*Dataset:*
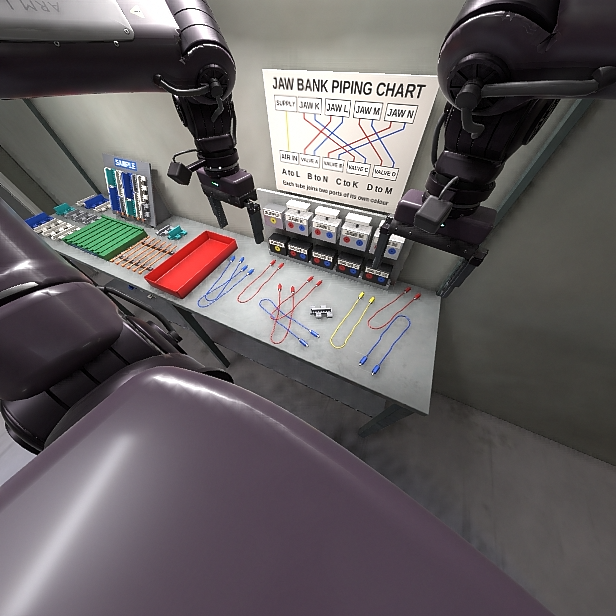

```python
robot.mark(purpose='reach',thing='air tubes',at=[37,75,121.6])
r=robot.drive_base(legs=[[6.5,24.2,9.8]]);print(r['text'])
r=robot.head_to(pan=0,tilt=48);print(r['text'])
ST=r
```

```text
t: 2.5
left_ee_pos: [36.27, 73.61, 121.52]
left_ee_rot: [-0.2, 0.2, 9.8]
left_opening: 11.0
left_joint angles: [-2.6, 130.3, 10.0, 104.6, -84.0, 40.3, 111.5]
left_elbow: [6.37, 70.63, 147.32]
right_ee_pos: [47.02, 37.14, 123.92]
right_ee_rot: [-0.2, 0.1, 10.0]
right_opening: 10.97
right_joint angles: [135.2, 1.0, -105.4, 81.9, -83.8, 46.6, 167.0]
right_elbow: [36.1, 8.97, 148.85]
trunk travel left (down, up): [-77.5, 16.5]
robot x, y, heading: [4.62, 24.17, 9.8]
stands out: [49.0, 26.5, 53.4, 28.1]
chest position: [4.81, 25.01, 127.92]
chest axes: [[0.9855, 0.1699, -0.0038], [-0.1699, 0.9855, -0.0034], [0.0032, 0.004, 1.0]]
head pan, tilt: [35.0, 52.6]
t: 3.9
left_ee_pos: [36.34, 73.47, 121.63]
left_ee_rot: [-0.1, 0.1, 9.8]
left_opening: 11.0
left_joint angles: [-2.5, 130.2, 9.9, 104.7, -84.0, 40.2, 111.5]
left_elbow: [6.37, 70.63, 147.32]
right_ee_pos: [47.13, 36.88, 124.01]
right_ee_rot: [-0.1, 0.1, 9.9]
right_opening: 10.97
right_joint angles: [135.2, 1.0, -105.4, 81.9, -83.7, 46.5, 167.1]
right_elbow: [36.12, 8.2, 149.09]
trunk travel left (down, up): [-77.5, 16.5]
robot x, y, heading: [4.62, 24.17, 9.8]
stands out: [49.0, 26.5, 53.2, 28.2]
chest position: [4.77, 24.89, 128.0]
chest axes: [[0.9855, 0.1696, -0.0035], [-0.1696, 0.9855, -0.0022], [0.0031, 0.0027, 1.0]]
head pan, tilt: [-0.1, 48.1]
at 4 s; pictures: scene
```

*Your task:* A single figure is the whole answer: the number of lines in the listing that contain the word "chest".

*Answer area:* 4